E depois vieram as grandes guerras. Na sua sombra, surgiu uma nova teoria e compreensão do mal. Freud, Keynes, Arendt, Camus, Brecht, Sartre. O que é que todos eles tinham em comum? Eles observaram que o mal não era inerente a ninguém – mas circunstancial. As melhores e mais nobres pessoas poderiam facilmente ser levadas ao mal pela pobreza, disseram Keynes e Brecht, economista e dramaturgo. Por um sentimento de pavor e ameaça na vida cotidiana, disse Freud. Pela burocracia e normas sociais, disse Arendt. Pela desintegração da possibilidade humana, disse Camus e Sartre, que residiam sem medida ou limite em cada ser.

Mas quero que vejam a magnitude desta realização, porque, em minha opinião, é uma das maiores da história humana. Houve uma revolução na forma como pensamos sobre o mal, finalmente. Depois de duas grandes guerras, finalmente, a humanidade estava pronta para contar com a grande e terrível questão do mal. Deixou de lado seus velhos e insensatos mitos – essas pessoas imundas nascem más, nós, pessoas puras, nascemos boas – e olhou um pouco mais claramente para o mundo. E todas as suas maiores mentes viram a mesma coisa: o mal não é algo com que nascemos. É algo que aprendemos, somos ensinados, somos levados a isso. O mal é algo em que somos transformados, não algo que somos.

Que bela e reverberante ideia. Para toda a história humana de antemão, exceto Cristo e Buda e os profetas, talvez, ninguém tivesse realmente ousado pensar tal coisa – e certamente não depois. O mito do mal inerente tinha causado guerra após guerra, pogrom após pogrom, genocídio após genocídio.

E aqui estamos nós novamente. O mal está a deslizar para cima do abismo nos dias de hoje. E mesmo assim não pensamos muito bem sobre isso. Na maioria das vezes, somos pequenos Nietzscheans, que acreditam implicitamente que o poder está certo, que o poder é o único fim da vida e que, portanto, o mal não tem realidade objetiva. Se eu posso dominá-lo, e fazê-lo gostar, então quem pode dizer que é o mal? Posso explorar-te, e fazer-te acreditar que é bom e certo e justo, então quem é mais alguém para lhe chamar mal?

Pense nisso. Não é essa a lógica do agora? Não há mais absolutos ou linhas vermelhas. A ganância é boa e o egoísmo é tudo. Virtude é vício, e vício virtude. Tudo foi virado de cabeça para baixo num mundo onde o mal já não reivindica facticidade social ou realidade moral – porque a esquerda levou a lição das grandes mentes de outrora longe demais, e pensou, bem, se o mal é circunstancial, então por que se preocupar em chamar qualquer coisa de mal? Tudo é relativo, não é?

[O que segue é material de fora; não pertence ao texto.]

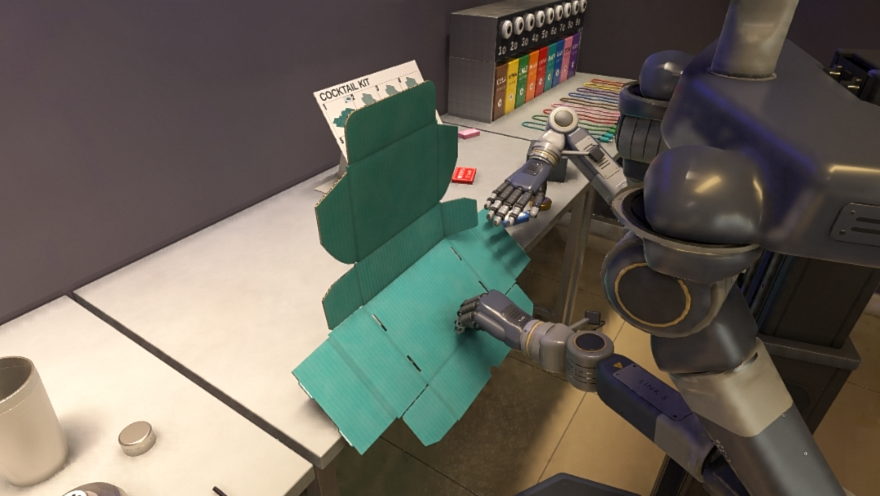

E por isso não lhe chamamos o que é. Nós não o desafiamos com um bem maior. Não ensinamos a história do mal – não a história da atrocidade, mas como a forma como pensamos sobre ela mudou – nas escolas. E por isso não nos lembramos, temo, dessa longa e terrível história. Como os mitos supersticiosos sobre o mal, ironicamente, tornaram as pessoas menos boas e mais más.

Por essa mesma razão, o mal é uma realidade humana, à qual não podemos fugir com jogos inteligentes de linguagem ou semântica ou racionalizações. Quando dizemos que explicamos o mal, pelo menos um pouco melhor, no século passado, ao desmentir velhos mitos, isso não significa que o mal não existe – mas que existe, e existirá, e por essa razão, devemos lembrar até onde chegamos, e até onde ainda temos que ir.

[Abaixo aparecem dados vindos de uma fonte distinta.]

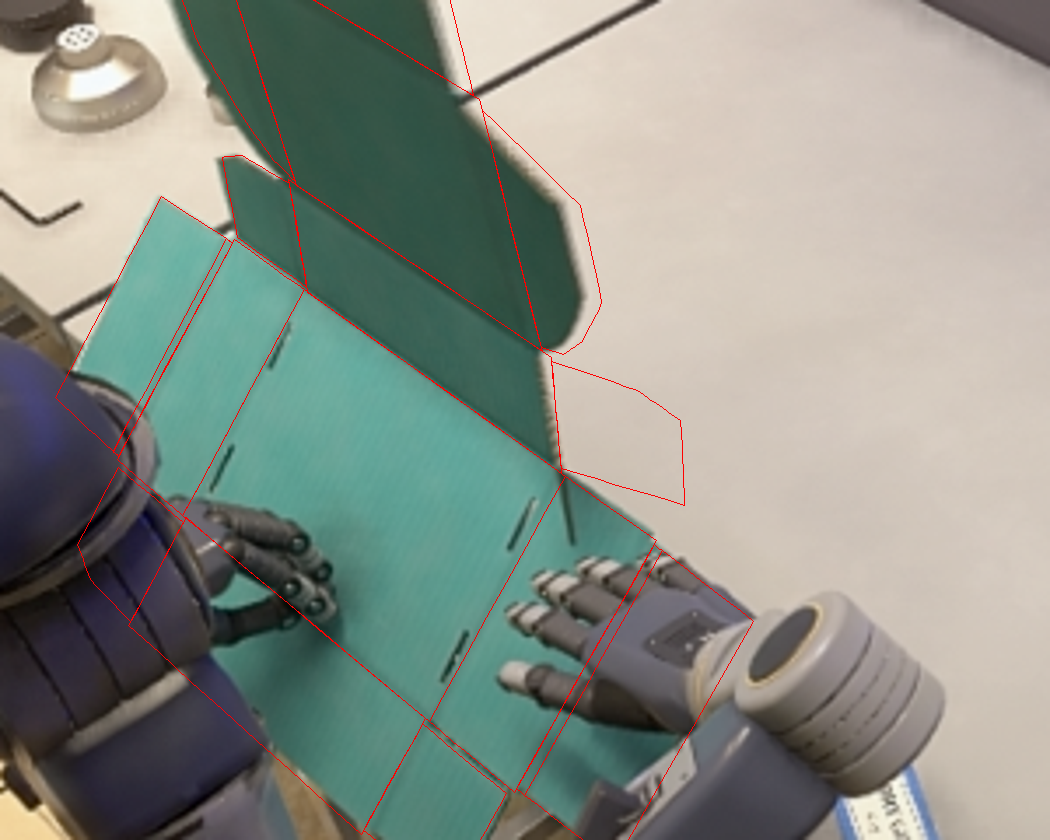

Dir-lhe-ei o suficiente se nos lembrarmos apenas disto. Enquanto as pessoas boas acreditaram no mito de que só elas nasceram assim, a história riu da sua arrogância, torceu-a sobre si mesma, e fez delas más. E por essa razão, eu acho que ser bom em uma era transformando o mal significa entender porque reivindicar a própria bondade nunca foi suficiente, nem é meramente fingir ou racionalizar ou ignorar a questão do mal.

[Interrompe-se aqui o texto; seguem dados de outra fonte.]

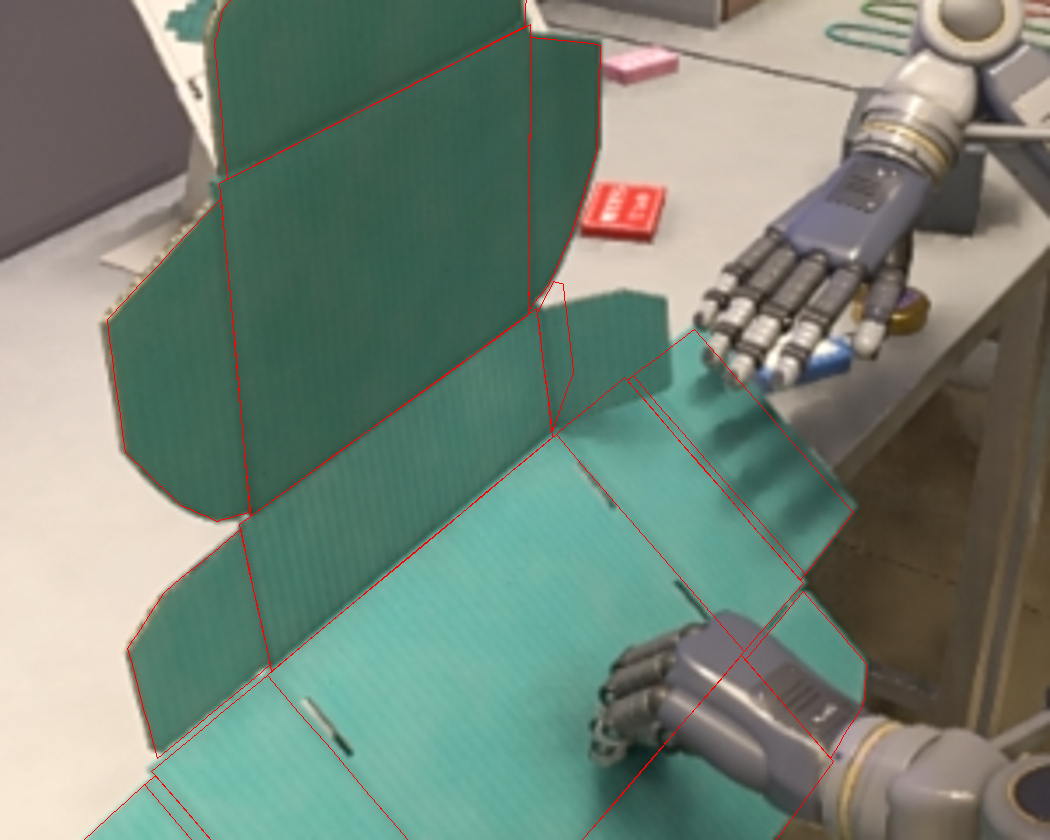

Ser bom em uma era transformando o mal significa humildade, coragem, sabedoria e graça para ver que todo coração humano pode ser corrompido e corroído com demasiada facilidade. Pela necessidade de degradar e rebaixar e desvalorizar os outros, o que não é o mesmo que bondade, mas a sua sedutora falsificação. É quando uma vida perde a esperança, a dignidade e o propósito, quando já não tem muito jeito de subir, que o mal ri e se enraíza, e sussurra – “puxa-os para baixo, em vez disso! Eles merecem isso! Eles nem sequer são humanos!” E por isso mesmo, cada coração humano deve ser nutrido, iluminado, elevado e libertado – para que possa florescer.